Goddard Retirees & Alumni Association (GRAA)

Robert Goddard
with an A-series rocket circa 1935
Robert Goddard with an A-series rocket circa 1935

April 14, 2026 GRAA Luncheon

American Legion Post #136
6900 Greenbelt Road
Greenbelt, MD 20771

The April 14, 2026 speaker will be Dr. Anti A. Pulkkinen, Director of the NASA Office of JPL Management and Oversight (NOJMO)who will present “Space Weather: The New ‘Weather’ of a Technological Society

Dr. Antti A. Pulkkinen

Modern society runs on invisible threads: satellites, GPS timing, wireless communication, and electric power. Space weather is the “weather” that can tug on all of them—and it also paints the sky with breathtaking auroras when solar activity is high. Powered by the Sun, space weather includes eruptions and variations in solar output that change the radiation and magnetic environment around Earth and throughout the solar system. When strong events arrive, they can disturb satellite electronics, degrade GPS accuracy, interrupt radio communications, raise radiation exposure for astronauts and high-altitude flights, and—during extreme storms—stress power grids and other critical infrastructure to the point of collapse.

This talk will explain space weather in everyday terms, show how solar activity travels from the Sun to Earth, and describe how we measure conditions in space in real time. I will then discuss what NASA is doing—through missions, models, and partnerships — to advance space weather forecasting and to support safer, more reliable technology on Earth and safer human exploration beyond it.

Biography

Antti A. Pulkkinen, Ph.D., is Director of the NASA Office of JPL Management and Oversight (NOJMO). NOJMO is the NASA Headquarters on-site government organization at JPL, responsible for contract management, agency oversight, and ensuring contractor compliance with federal regulations.

He previously served as Director of the Heliophysics Science Division (Code 670) at NASA’s Goddard Space Flight Center, leading a 450-person science and technology organization. In that role, he managed the world’s largest concentration of heliophysicists, supporting flight missions and research programs while building partnerships with industry, academia, and U.S. government agencies including NOAA, DoD, and the intelligence community. Before becoming Division Director, he served as Acting Director and Deputy Director of Code 670, where he advanced hiring strategies, promoted AI/ML-enabled science, coordinated decadal survey preparations, and guided the Science-Enabling Technologies for Heliophysics (SETH) mission concept through Phase A and Step-2 proposal development.
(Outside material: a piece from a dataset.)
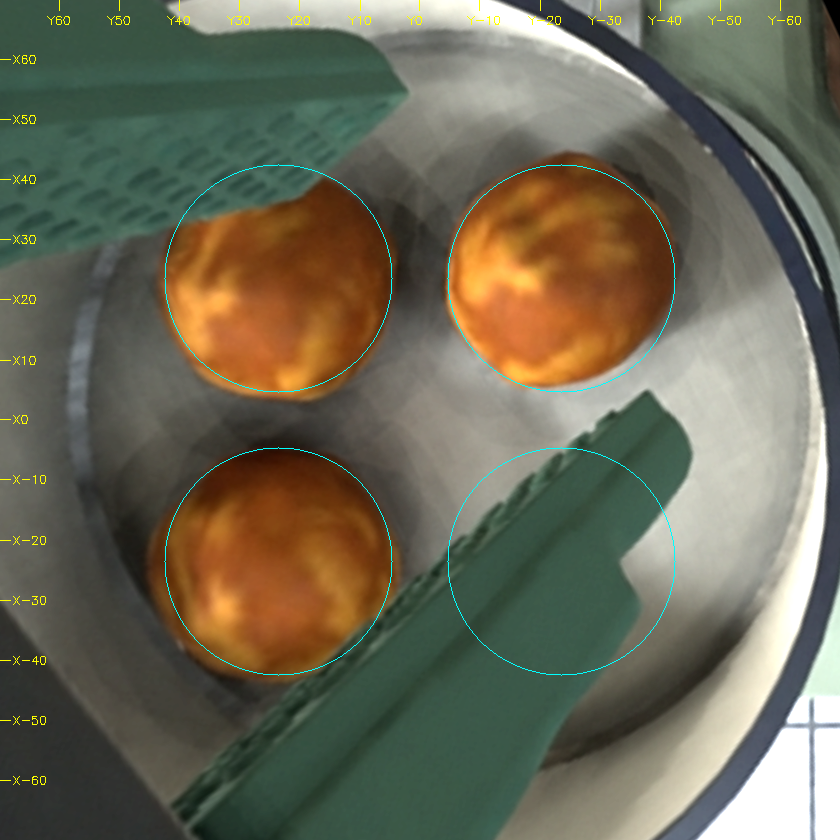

Pulkkinen also directed NASA Goddard’s Space Weather Research Center, which supports robotic and human exploration with space weather forecasting and anomaly analysis. He previously held faculty and leadership positions at The Catholic University of America, where he launched a graduate program in space weather. Earlier in his career, he was a NASA Postdoctoral Fellow, a researcher with UMBC’s Goddard Earth Sciences and Technology Center, and a scientist at the Finnish Meteorological Institute, where he produced seminal work on geomagnetically induced currents and end-to-end geospacemodeling.

Pulkkinen is a member of the Finnish Academy of Sciences, holds a U.S. patent on the use of power grids for geophysical imaging, and has received honors including the International Kristian Birkeland Medal and NASA’s Exceptional Achievement Medal. He earned his Ph.D. in theoretical physics from the University of Helsinki.